In 2014 they helped found the pediatric sub-intensive therapy department at the hospital of Pescara, and it has been in operation since 2018.
Since 2015, thanks to the exhausting work of the Association, the Abruzzo region provides specific funds to support family caregivers: 10,000 euros per year for an unemployed parent who is taking care of a child suffering from a rare disease or severe disability.
Recently, during the lockdown, Project Noemi managed to donate FFP2 masks through the Red Cross to over 100 families with disabled children, not only in Abruzzo but also in Northern Italy, in places particularly affected by the virus. “They thanked us, full of emotion.
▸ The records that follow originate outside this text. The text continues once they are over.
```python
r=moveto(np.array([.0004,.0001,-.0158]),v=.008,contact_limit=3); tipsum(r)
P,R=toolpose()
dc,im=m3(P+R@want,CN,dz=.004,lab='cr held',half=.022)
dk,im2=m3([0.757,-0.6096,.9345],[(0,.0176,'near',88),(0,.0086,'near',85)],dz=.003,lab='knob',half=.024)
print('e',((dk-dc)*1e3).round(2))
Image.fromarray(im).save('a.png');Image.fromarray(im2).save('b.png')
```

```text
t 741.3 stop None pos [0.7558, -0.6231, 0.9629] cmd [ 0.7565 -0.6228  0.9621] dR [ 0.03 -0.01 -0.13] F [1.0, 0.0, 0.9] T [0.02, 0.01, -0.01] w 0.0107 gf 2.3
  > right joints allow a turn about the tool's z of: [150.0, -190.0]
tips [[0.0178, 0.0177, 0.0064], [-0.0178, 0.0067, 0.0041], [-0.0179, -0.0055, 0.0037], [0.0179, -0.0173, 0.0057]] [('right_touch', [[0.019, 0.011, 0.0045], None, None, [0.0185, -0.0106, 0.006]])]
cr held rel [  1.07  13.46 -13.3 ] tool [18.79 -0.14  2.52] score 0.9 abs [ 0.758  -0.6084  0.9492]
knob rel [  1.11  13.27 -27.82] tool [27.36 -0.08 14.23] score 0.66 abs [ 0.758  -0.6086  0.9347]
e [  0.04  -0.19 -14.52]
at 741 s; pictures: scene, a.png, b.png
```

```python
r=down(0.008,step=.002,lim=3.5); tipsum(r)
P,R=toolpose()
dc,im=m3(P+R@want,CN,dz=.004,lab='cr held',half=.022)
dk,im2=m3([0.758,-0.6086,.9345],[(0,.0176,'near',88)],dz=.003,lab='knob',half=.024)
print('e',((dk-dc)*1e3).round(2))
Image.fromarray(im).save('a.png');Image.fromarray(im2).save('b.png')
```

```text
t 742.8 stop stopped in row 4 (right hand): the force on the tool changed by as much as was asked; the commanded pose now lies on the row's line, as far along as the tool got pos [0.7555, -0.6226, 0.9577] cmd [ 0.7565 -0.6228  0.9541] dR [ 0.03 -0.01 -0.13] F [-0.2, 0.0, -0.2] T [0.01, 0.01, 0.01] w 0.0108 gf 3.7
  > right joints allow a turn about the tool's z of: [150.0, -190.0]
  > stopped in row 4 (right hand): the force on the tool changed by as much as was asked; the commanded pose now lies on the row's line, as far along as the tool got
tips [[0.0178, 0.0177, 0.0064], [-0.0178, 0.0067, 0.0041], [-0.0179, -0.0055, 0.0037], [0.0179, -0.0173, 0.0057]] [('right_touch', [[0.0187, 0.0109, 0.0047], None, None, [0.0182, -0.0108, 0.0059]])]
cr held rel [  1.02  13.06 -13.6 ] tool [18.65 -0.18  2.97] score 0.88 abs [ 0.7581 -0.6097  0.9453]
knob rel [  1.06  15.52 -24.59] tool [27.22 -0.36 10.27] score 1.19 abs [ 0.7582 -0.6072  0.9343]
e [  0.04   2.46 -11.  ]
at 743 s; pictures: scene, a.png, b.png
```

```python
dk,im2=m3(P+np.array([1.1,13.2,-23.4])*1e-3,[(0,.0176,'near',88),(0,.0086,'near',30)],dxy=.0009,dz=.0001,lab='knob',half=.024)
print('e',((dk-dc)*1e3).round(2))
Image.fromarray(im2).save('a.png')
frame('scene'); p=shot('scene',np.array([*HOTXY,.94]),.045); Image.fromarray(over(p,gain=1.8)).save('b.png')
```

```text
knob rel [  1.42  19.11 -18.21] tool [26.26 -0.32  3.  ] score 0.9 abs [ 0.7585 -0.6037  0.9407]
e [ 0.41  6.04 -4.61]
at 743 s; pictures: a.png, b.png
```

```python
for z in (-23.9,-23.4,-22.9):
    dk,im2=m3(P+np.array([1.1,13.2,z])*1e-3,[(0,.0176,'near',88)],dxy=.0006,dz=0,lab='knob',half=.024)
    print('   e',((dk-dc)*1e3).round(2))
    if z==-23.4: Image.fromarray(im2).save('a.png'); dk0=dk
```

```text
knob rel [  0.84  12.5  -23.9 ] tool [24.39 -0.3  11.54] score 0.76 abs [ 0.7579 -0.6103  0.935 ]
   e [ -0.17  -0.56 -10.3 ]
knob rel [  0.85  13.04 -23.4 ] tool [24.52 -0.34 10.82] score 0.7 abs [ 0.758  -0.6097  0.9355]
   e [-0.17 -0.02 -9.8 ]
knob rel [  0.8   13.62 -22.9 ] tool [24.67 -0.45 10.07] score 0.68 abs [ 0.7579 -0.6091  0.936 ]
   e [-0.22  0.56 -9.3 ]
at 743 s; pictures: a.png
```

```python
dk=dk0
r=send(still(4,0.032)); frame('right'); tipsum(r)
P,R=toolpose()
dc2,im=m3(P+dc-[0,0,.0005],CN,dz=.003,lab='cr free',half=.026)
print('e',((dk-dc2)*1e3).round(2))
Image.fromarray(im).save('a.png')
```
Our help made them feel visible,” Andrea said.
Their work has helped fill a void left by other institutions. Noemi’s family is a great example of how suffering can teach us compassion, and how compassion can lead to action to relieve the suffering of others. If we stop to think about it, everyone has needs of some sort; if we open our eyes and hearts, there are countless opportunities to reach out to share our gifts, abilities and resources—and to thank others for the many small but not insignificant ways they have reached out to us.